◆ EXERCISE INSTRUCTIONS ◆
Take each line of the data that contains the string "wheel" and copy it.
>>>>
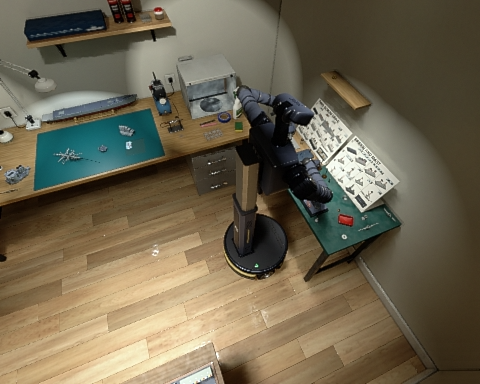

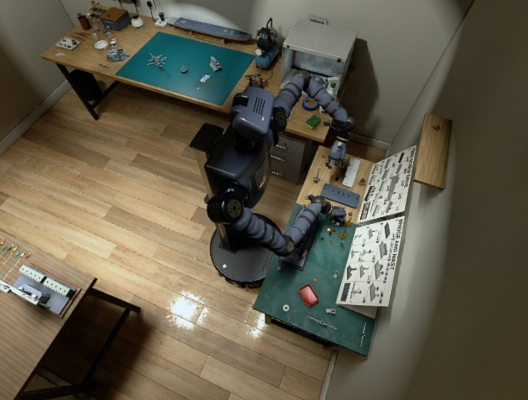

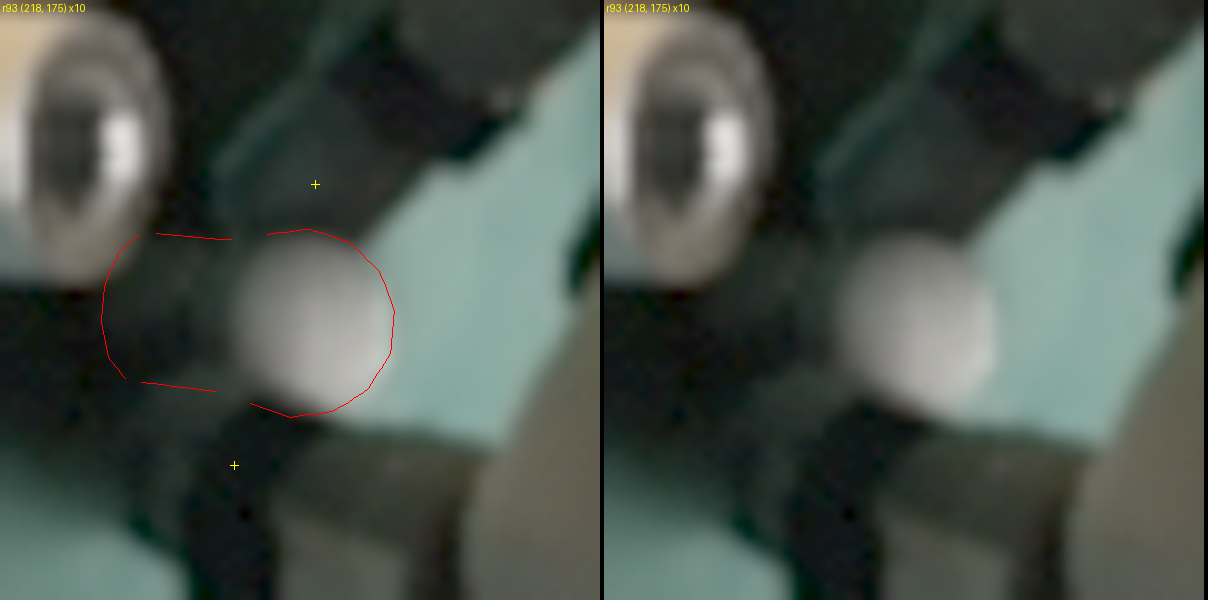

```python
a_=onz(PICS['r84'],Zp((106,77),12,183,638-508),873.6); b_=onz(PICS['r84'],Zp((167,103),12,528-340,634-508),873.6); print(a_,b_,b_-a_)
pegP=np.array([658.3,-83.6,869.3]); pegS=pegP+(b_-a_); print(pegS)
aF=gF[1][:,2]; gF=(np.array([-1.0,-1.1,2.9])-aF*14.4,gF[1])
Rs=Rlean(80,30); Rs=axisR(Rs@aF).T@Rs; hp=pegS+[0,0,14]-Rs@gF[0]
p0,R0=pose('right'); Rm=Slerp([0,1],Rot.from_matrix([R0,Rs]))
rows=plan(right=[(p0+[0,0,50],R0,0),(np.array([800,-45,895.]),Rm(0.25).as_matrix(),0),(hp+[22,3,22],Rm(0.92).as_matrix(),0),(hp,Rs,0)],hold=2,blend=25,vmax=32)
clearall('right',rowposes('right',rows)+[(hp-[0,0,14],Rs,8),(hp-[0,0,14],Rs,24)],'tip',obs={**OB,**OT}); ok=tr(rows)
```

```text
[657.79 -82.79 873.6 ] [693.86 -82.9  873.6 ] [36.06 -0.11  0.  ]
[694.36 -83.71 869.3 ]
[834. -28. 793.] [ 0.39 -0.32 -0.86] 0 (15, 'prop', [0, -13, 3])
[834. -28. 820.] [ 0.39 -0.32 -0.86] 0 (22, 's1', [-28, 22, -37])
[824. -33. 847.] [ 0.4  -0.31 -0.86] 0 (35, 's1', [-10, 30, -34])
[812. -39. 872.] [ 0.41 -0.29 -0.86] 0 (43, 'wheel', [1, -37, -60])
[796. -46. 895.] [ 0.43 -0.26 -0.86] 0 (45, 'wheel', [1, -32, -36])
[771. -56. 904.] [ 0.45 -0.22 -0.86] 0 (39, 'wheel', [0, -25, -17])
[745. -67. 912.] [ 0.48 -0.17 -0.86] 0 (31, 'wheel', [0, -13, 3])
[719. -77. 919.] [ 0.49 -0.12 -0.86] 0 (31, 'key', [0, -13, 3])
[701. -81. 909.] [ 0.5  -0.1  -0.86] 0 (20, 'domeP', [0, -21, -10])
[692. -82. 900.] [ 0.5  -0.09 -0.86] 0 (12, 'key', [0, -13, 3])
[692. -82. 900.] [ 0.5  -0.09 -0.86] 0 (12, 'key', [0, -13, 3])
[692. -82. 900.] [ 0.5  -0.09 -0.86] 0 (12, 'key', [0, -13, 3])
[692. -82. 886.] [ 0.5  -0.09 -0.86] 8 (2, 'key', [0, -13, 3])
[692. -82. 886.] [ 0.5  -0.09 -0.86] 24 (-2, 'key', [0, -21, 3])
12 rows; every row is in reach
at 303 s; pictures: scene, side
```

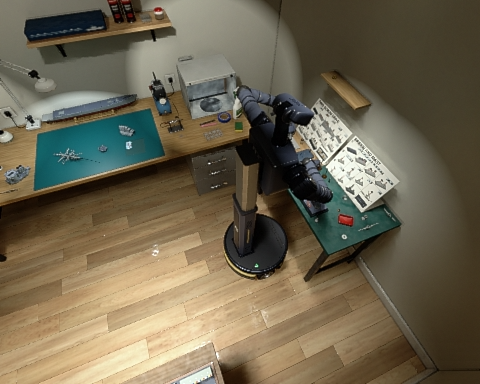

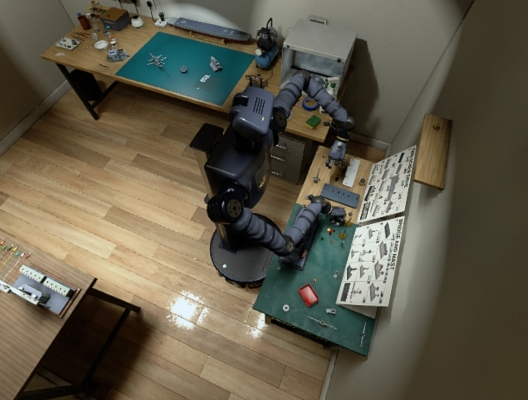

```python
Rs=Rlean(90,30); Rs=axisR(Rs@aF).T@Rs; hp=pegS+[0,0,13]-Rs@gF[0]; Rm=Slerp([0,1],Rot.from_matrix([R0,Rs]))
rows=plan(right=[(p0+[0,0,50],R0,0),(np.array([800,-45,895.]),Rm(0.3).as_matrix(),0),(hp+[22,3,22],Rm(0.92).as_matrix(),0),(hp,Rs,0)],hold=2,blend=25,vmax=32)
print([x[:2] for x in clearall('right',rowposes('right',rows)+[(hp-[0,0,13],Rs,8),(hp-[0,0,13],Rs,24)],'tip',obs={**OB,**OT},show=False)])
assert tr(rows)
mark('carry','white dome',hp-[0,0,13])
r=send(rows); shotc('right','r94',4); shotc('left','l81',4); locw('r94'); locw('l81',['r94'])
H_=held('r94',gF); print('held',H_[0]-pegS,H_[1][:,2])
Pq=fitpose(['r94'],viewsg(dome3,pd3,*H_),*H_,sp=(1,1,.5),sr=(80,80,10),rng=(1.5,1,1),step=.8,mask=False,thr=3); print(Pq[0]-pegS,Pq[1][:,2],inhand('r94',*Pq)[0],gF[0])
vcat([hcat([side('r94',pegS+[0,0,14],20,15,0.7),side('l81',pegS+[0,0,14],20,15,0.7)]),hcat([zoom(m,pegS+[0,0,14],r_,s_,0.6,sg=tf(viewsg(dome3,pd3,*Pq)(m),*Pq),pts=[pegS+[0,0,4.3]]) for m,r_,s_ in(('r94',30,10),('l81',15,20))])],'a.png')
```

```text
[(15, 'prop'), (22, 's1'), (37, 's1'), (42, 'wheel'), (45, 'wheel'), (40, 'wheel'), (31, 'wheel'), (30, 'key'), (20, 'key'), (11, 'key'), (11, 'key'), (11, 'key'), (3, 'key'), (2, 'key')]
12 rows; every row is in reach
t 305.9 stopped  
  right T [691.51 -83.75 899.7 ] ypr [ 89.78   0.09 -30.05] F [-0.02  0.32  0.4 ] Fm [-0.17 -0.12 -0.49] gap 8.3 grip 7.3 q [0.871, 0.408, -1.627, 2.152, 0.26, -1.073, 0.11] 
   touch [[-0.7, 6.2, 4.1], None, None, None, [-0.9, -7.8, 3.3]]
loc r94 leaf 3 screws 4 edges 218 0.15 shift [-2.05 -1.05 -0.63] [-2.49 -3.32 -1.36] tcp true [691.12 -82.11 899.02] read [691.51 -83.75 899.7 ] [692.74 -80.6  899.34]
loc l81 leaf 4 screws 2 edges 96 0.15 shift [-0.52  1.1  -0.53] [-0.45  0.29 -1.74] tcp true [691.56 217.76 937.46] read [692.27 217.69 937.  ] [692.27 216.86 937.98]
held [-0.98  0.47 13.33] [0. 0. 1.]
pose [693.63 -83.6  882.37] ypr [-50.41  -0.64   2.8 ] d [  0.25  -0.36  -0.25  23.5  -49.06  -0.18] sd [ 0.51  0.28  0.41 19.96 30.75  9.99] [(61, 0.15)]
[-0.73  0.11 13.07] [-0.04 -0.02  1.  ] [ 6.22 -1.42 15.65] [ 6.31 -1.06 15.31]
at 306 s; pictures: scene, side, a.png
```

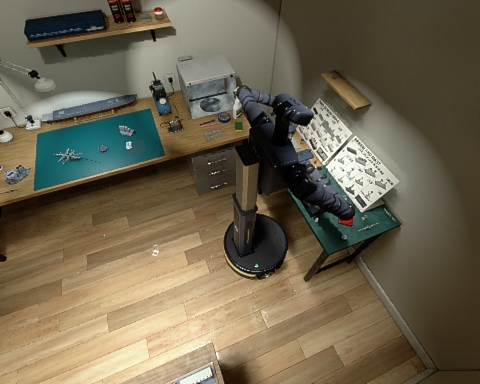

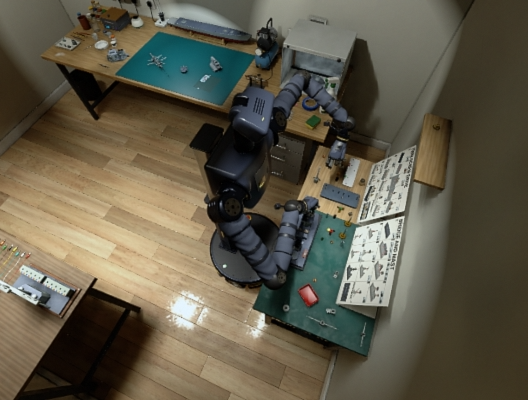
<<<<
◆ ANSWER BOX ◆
[812. -39. 872.] [ 0.41 -0.29 -0.86] 0 (43, 'wheel', [1, -37, -60])
[796. -46. 895.] [ 0.43 -0.26 -0.86] 0 (45, 'wheel', [1, -32, -36])
[771. -56. 904.] [ 0.45 -0.22 -0.86] 0 (39, 'wheel', [0, -25, -17])
[745. -67. 912.] [ 0.48 -0.17 -0.86] 0 (31, 'wheel', [0, -13, 3])
[(15, 'prop'), (22, 's1'), (37, 's1'), (42, 'wheel'), (45, 'wheel'), (40, 'wheel'), (31, 'wheel'), (30, 'key'), (20, 'key'), (11, 'key'), (11, 'key'), (11, 'key'), (3, 'key'), (2, 'key')]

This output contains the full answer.